Feed-in tariff vs. competitive bidding


As established CSP markets face economic challenges and new markets look for fresh policy frameworks, CSP Today considers where the best opportunities lie.
Will competitive bidding prove more effective in delivering swift, low-cost deployment of CSP?
By Francesca Boothby
As the CSP industry expands across the globe, so too are the incentive mechanisms on offer by countries grabbing a slice of the action. The recently published CSP Today feed-in tariff guide provides information regarding regulators, types of incentive and the tariffs offered by the USA, Spain, South Africa, India, Morocco, Italy, Portugal and Greece. 
Spain is one of the most interesting case studies for feed-in tariffs (FiTs). With a deeply established CSP market that has been in structured operation since the 1980’s, Spain recently found it’s lauded model (which kick started the successful renewable energy market we see today), in jeopardy. Dr Luis Crespo, Secretary General at Protermosolar, explains how, after explosive growth came 6 months of regulatory uncertainty. 
The government resolved to select a number of highly mature projects with a combined capacity of 2400MW to be rolled out in annual phases until 2013 (maintaining the fixed rates of the 2007 Royal Decree). As Dr Crespo points out, for those who have already invested, the situation is favorable. With elections coming up this year however, what happens with regard to tariffs for the remaining capacity of 5000MW post 2014 remains uncertain.
Similarly for other countries in Europe, changes are underway. In Portugal for example, a regime has been established which offers  26.3 –  27.3 on projects less than 10MW, which is valid for 15 years. This came after the Decree Law 33A in February 2005, which established a new calculation system with maximum and minimum tariffs.
In the US however, tariffs vary from state-to-state, (this is also the case in India). The Loan Guarantee Program of the US department of Energy has $10bn in total sums available for renewable energy systems. There are various mechanisms in the USA such as investment and electricity tax credits. 
Competitive opportunities: MENA
Not included in the guide but a region to watch as a hotspot of future activity is MENA (Middle East and North Africa). Countries such as Bahrain, Kuwait, Oman, the Emirates, Egypt and Saudi Arabia are all on the verge of making concrete decisions.  Developers currently consider them the most attractive in the world for CSP industry because of the potential long-term growth. 
The area is experiencing systemic growth in electricity demand coupled with a need to move away from oil which exhibits high price volatility and is a limited resource. Added to this, the area has good DNI and access to the grid. Countries like Saudi Arabia have a solid industry foundation meaning that CSP plants could be relatively quickly installed. They would also be supported by the willingness of the local industry to integrate and the potential to export. 
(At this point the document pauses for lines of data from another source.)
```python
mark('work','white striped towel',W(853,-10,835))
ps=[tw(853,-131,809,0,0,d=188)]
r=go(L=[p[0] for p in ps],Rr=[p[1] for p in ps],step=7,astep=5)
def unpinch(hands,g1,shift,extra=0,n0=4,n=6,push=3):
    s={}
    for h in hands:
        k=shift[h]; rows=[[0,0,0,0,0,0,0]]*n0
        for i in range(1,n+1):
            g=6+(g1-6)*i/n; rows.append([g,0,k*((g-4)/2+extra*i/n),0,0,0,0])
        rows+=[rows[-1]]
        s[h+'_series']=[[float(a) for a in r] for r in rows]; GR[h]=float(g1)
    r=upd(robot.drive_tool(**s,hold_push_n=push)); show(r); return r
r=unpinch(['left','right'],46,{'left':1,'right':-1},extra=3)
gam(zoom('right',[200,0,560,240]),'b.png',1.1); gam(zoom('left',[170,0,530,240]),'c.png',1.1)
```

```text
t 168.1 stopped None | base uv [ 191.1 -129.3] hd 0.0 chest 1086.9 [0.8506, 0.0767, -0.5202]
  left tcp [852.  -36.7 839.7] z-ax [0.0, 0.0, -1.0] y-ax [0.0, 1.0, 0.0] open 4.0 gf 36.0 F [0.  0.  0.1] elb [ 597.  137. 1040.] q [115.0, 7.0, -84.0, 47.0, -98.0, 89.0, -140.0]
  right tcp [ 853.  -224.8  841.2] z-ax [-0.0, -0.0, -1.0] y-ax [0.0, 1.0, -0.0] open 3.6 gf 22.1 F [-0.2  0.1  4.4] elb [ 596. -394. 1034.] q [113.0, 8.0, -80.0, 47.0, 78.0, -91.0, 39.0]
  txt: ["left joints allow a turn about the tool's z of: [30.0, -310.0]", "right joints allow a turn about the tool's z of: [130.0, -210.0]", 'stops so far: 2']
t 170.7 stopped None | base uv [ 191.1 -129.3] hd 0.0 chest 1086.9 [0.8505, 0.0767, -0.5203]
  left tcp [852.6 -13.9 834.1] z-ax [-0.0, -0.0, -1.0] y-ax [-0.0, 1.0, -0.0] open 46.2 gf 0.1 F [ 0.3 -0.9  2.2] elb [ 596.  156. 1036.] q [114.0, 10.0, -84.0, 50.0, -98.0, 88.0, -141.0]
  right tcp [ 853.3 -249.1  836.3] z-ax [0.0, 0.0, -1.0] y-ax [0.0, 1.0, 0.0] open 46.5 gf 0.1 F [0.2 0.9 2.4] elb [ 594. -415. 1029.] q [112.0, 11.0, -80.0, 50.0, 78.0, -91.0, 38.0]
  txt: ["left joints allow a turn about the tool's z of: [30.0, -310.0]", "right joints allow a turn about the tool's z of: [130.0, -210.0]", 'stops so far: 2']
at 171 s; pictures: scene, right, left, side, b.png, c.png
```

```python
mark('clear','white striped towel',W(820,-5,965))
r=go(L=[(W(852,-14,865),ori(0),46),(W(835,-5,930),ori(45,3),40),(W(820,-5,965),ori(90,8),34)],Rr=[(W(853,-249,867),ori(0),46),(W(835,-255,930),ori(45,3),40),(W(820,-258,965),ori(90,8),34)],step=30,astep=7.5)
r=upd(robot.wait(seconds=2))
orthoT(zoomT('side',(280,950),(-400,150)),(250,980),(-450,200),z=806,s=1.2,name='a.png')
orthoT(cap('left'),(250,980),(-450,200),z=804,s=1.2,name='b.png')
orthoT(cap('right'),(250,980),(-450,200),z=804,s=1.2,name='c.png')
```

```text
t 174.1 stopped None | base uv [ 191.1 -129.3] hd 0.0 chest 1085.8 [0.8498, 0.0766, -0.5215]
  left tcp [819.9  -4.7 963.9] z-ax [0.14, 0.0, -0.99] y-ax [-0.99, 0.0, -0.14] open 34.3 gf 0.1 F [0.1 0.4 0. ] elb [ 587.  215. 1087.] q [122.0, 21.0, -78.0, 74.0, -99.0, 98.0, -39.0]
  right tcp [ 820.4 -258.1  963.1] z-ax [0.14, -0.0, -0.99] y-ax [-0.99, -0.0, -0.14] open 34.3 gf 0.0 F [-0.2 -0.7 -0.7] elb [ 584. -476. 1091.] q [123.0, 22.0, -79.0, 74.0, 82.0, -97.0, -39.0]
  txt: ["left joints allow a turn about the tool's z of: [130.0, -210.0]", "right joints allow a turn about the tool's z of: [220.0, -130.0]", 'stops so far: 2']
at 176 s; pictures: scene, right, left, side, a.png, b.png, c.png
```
Reda El Chaar, Business Development Manager at ACWA Power, Saudi Arabia notes that Saudi Arabia has experienced policy delays due to a lack of renewable energy targets and a tariff framework. The Kingdom is expected to announce these by the end of 2011. According to El Chaar, new rates for the region need to “move away from the Feed-in tariff mentality towards a competitive bidding system”. 
He suggested that Morocco, Jordan, and Saudi Arabia have an excellent framework for procuring fossil fuel generated electricity through competitive bidding. This could be easily adapted for electricity generated from solar power. He explains that while FiTs provide an excellent way of growing an industry, market dynamics are now so different that it would be “economic suicide to implement them [in the MENA region]”.
China progressing
Another region that is rapidly gaining traction is China, which recently announced it’s first nationwide FiT of Rmb1/kWh. The national energy policy aims to increase solar power capacity to ten times its current amount. Nathaniel Bullard, analyst at Bloomberg New Energy Finance sees this as a “slow methodical process” that blends some elements of the European system (e.g. 50MW plant size) with an emerging competitive bidding system. 
He points out that China intends to localize the process, to create a supply network of receiver tubes, mirrors and control systems. Already there is no need to import steam turbine equipment in China. Although it may appear to be in early stages, Bullard notes that there is already an immense solar thermal network that exists in China currently used for hot water. With higher heat pressures China is poised to change this to electricity and export the model. 
To harness ‘least cost, best fit’ opportunities, parties interested in new CSP developments should now expect fierce bidding. It remains to be seen whether moving away from the European model of established Feed-in tariffs will cause the “mess” predicted by Dr Crespo or the “growth through competition” foreseen by El Chaar. 
More than likely, there will be a blend of both. The MENA region has every chance to retain its attractiveness over the next phase of CSP development, learning from the experiences of Spain and growing alongside China.